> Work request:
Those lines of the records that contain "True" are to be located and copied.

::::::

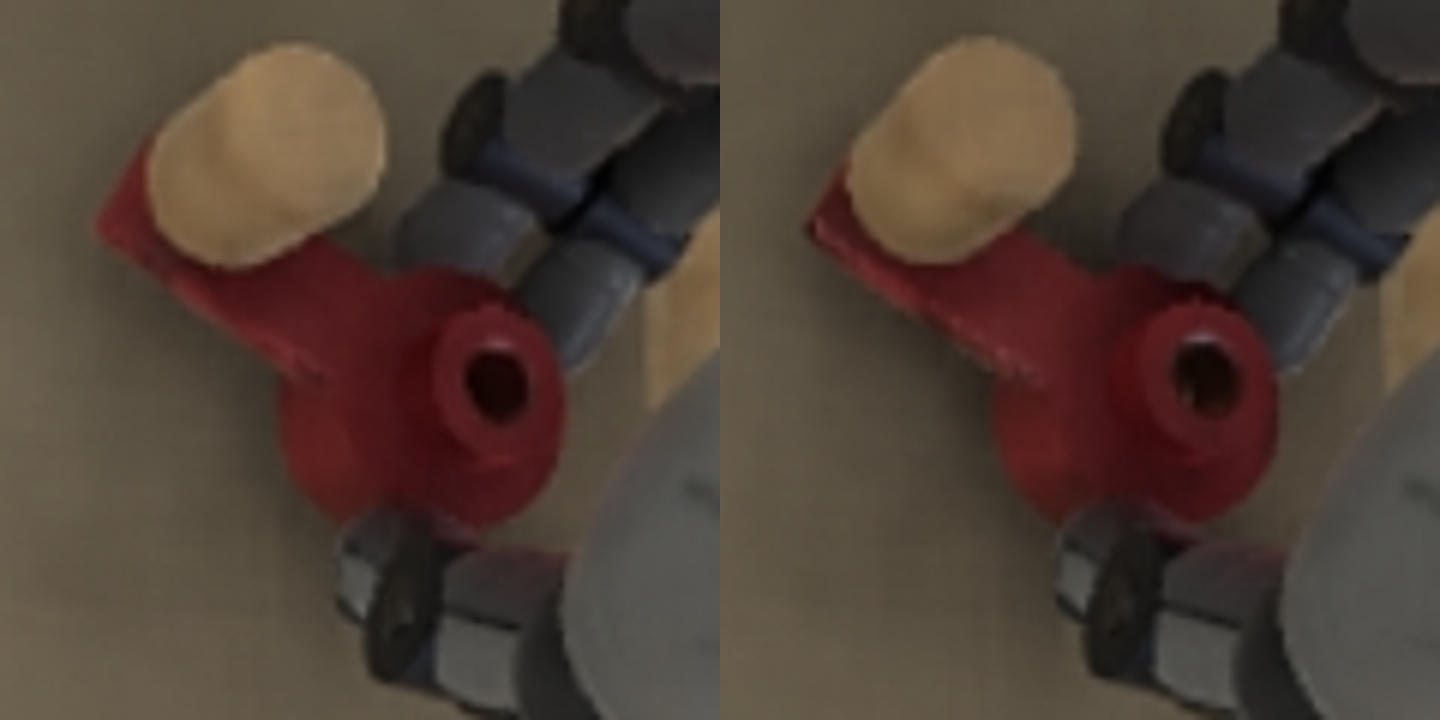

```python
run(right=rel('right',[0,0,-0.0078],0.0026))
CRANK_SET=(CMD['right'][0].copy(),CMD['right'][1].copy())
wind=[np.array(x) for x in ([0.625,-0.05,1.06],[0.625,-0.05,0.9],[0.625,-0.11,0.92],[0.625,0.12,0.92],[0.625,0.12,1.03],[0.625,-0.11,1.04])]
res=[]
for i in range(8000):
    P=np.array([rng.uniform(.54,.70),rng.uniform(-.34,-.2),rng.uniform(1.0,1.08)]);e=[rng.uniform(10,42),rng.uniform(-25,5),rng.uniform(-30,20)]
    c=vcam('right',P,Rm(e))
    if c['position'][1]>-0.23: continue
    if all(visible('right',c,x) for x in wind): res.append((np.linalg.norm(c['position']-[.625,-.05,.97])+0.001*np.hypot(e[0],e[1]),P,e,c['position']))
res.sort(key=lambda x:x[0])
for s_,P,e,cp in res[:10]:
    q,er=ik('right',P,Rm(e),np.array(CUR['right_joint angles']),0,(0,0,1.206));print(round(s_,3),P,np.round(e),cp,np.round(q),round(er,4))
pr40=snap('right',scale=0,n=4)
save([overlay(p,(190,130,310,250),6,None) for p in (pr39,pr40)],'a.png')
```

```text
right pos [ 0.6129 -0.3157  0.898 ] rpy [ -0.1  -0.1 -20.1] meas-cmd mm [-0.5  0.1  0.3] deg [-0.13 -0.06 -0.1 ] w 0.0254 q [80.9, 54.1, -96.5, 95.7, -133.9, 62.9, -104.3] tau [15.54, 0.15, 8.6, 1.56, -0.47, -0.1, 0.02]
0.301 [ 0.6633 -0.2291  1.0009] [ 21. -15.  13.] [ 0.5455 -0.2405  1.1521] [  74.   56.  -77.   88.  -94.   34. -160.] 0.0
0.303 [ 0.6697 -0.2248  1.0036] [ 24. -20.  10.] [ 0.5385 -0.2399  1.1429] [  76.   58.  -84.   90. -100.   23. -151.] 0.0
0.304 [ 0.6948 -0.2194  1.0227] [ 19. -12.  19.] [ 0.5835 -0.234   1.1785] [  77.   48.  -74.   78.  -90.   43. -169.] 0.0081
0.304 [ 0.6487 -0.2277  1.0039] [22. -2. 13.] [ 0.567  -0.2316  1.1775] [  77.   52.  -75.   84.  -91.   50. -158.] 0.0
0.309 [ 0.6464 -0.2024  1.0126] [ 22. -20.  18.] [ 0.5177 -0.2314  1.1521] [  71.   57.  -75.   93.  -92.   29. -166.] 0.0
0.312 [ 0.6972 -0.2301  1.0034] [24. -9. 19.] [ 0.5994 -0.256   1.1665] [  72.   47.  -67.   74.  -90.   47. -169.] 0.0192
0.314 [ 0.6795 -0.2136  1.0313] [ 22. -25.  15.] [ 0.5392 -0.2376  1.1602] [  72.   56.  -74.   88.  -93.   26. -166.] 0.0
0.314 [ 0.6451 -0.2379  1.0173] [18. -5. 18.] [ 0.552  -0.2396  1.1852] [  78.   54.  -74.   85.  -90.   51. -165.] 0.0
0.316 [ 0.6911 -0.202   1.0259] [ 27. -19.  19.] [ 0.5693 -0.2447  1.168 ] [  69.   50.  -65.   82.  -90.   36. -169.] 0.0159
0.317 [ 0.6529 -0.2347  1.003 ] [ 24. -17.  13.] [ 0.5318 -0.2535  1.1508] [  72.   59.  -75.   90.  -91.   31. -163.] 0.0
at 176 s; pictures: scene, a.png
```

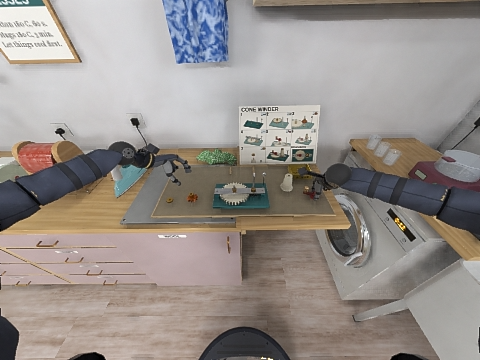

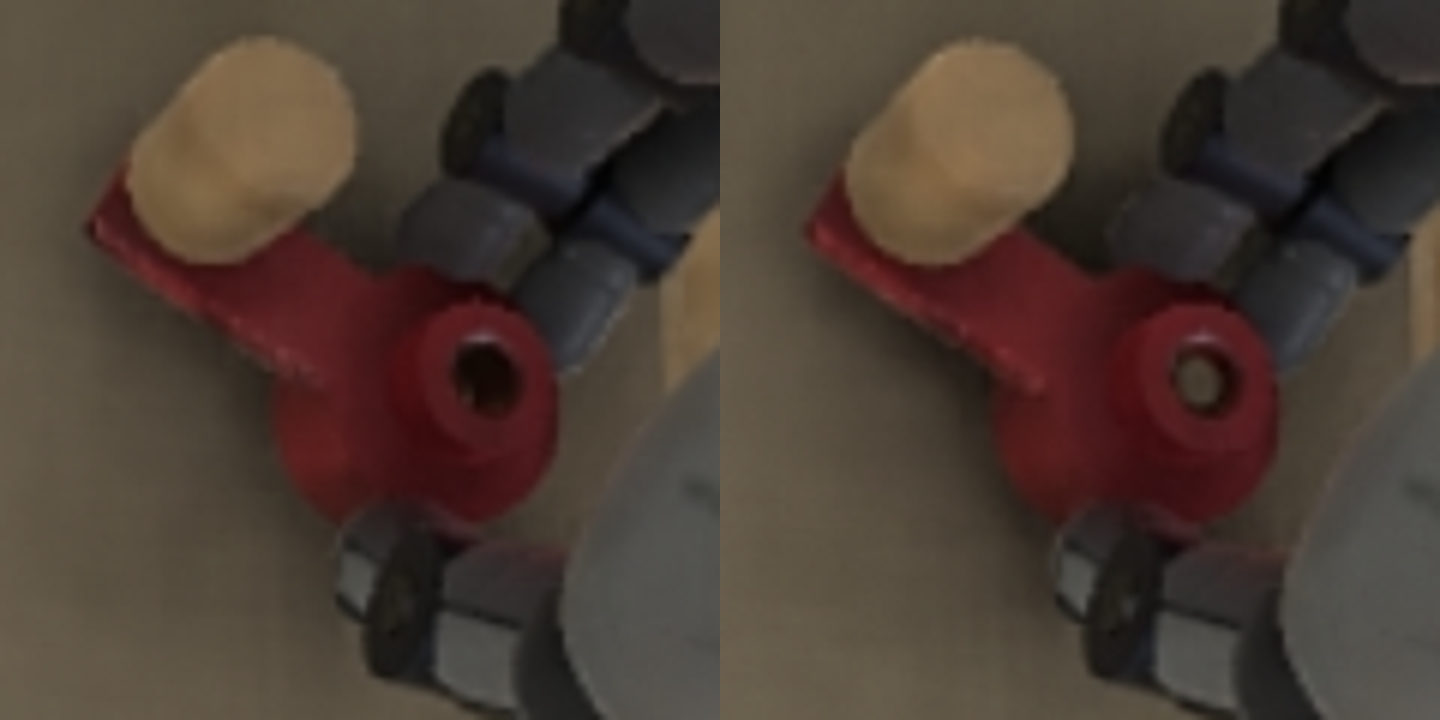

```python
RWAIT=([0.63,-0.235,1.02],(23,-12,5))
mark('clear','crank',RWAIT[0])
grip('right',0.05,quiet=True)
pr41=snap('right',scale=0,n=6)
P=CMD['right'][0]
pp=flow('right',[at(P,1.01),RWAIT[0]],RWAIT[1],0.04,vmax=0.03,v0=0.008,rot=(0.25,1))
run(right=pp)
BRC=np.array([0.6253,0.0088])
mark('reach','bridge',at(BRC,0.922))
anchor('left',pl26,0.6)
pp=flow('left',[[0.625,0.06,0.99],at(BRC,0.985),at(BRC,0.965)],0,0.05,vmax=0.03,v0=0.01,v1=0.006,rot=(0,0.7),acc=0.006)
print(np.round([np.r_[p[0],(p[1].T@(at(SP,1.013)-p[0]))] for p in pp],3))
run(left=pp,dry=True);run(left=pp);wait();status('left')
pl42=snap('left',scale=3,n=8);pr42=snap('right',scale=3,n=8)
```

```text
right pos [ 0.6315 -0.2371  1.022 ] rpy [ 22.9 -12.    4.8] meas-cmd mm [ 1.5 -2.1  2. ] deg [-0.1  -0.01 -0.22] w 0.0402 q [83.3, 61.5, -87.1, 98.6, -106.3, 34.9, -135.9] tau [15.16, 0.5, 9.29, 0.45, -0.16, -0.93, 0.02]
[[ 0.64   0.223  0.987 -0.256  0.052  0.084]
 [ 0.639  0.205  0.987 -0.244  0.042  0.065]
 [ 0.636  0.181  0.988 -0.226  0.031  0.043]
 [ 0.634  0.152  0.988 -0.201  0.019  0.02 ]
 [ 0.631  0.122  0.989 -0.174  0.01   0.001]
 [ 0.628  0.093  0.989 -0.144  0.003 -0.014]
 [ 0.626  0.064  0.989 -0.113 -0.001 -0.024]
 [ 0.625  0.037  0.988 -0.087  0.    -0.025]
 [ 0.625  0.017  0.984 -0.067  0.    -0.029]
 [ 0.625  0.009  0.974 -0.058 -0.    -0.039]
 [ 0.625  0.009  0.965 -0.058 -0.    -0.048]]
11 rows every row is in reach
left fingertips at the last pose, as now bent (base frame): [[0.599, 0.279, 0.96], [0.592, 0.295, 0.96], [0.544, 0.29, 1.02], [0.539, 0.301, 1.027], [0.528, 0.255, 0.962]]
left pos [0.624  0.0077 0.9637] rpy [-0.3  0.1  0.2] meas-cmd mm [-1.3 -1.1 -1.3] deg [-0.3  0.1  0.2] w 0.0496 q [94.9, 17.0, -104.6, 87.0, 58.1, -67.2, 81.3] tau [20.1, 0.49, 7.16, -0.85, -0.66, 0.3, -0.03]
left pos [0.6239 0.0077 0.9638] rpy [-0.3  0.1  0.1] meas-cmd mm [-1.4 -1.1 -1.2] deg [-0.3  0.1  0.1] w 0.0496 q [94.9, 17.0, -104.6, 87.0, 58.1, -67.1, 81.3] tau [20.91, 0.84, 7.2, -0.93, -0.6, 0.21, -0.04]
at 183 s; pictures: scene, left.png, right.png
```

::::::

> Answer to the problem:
grip('right',0.05,quiet=True)
run(left=pp,dry=True);run(left=pp);wait();status('left')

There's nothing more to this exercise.